Q: What’s the advantage of a polymer-based form factor?
Arnesen:
With a printed polymer you can do much more than just store memory. We can print an integrated system for instance, which allows us to print not only memory, but also print a sensor and have display logic. For instance, we can print a sensor that can read the temperature of a product. This could be placed on a bag of lettuce or a package of fish to confirm for the customer that this particular product has been kept the right temperature for its entire voyage to the store. I’m not sure you can do that with a paper-based tag. With polymer we can print everything on the substrate, including an antenna, so that it actually responds when it is read.

Q: What interest and potential do you see for your technology for packaged products?
Arnesen:
We have an arrangement with Bemis Co. (see “Thinfilm receives grant to develop Sensor Labels” below) in which it plans to use our labels on packages. While Bemis is just one company, it manufactures two billion packages a year and if more packaging suppliers get on board, that’s a huge amount.

Q: Thinfilm has received a grant from Innovation Norway. How will that help your company?
Arnesen:
Getting this grant from Innovation Norway is a huge act of trust reflective of how strongly they feel we are contributing to building this type of business. It not only benefits our company, it’s recognition that our company benefits Norway. The grant was given for this particular integrated system that we’re developing with Bemis.

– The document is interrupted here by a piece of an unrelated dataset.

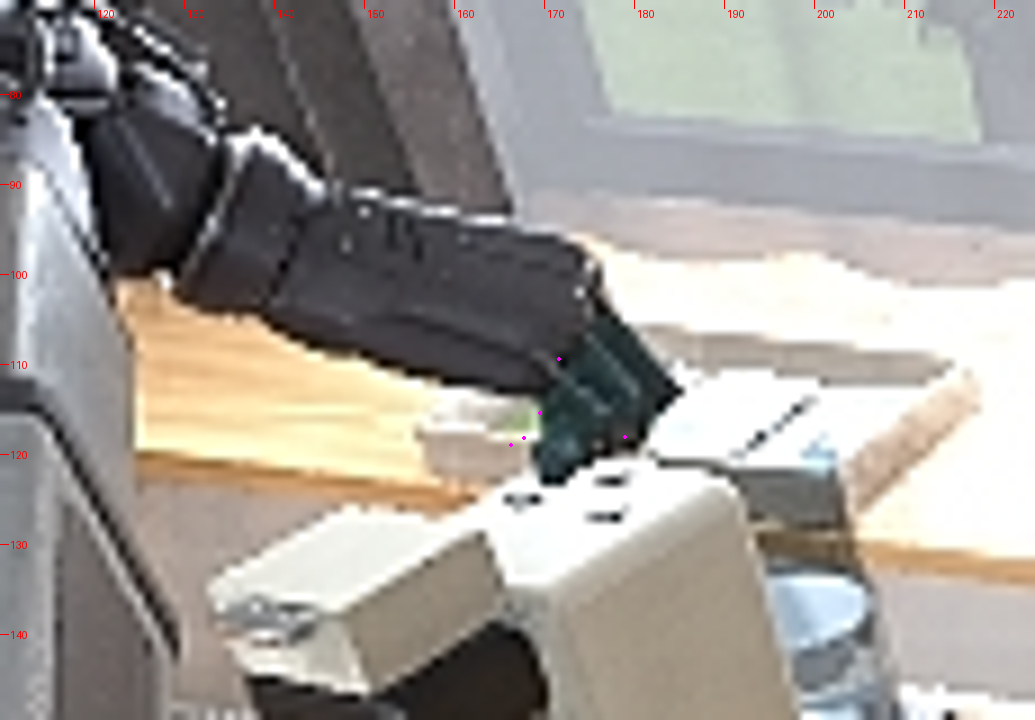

Q: Is your technology self-developed or do you work with other companies?
Arnesen:
We collaborate with other companies to make our products. We have an ecosystem of partners: Parc (www.parc.com), a Xerox company, has developed the transistors, the logics for an integrated system. Polyera (www.polyera.com) provides the ink. Other partners that we’ve collaborated with on the display are Acreo (www.acreo.se) and Imprint Energy (www.imprintenergy.com) for the battery for the integrated system. They all contribute for the end result of an integrated printed label.

Q: Anything else you can share?
Arnesen:
Besides Bemis, we also have a deal for brand protection with a global packaged consumer goods company that has not been released.